London: Britain is one step closer to banning the boiling alive of crabs and lobsters after the government agreed that they can feel pain and joy.
Campaigners hailed the decision as “groundbreaking” and predicted it would have ramifications across the globe as they fight for an end to boiling crustaceans alive.
A lobster rears its claws after being caught off Spruce Head, Maine, US. A major study says decapods have feelings.Credit:AP
On Friday, London time, the British government accepted research provided by the London School of Economics (LSE) which said there was strong scientific evidence of sentience in decapod crustaceans and cephalopod molluscs and recommended they be protected in legislation.
The government said it would enshrine the recognition that they are sentient in a new, controversial animal welfare bill it is proposing.
The Animal Welfare (Sentience) Bill, currently in the House of Lords, will establish an Animal Sentience Committee that will issue scorecards on how well government decisions have taken account of the welfare of sentient animals.
Ministers will be required to account to the Parliament for the verdicts.
Animal Welfare Minister Zac Goldsmith said the UK would have “some of the strongest protections in the world for pets, livestock and wild animals”.
“The Animal Welfare Sentience Bill provides a crucial assurance that animal wellbeing is rightly considered when developing new laws.
“The science is now clear that crustaceans and molluscs can feel pain and therefore it is only right they are covered by this vital piece of legislation,” he said.

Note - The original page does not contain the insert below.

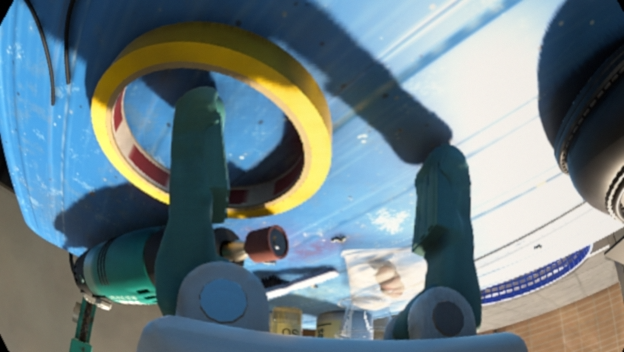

While the decision to recognise crabs, octopuses and lobsters as sentient, will not affect the fishing or restaurant industry, campaigners were thrilled.
Juliette Booker from Crustacean Compassion said the decision was “an absolutely huge, first step”.
“This is groundbreaking, no other government has commissioned anything like this to look at the sentience of these animals,” she told The Sydney Morning Herald and The Age.
Asked if the decision went far enough as it does not ban the boiling alive of crustaceans, she said it would encourage change.
“The public being aware that these animals are sentient allows consumers to start making decisions,” she said.
“Things like boiling animals alive that were in the past considered acceptable, this report will really help people to know that that’s not the case.”
Animal Welfare Minister Lord Zac Goldsmith said “the science is now clear that crustaceans and molluscs can feel pain and therefore it is only right they are covered by this vital piece of legislation”.
Booker said the fact a major government had accepted the facts would only help other countries follow.
“The sentience of these animals doesn’t have borders, so the fact that these animals have been recognised as being sentient by this very, large research study in the UK means that other governments hopefully will stand up and take notice, look at the report and come to the same conclusions.”
Some major retailers in the UK are already stunning crustaceans before killing them as a result of campaigns to recognise the feelings of the sea animals.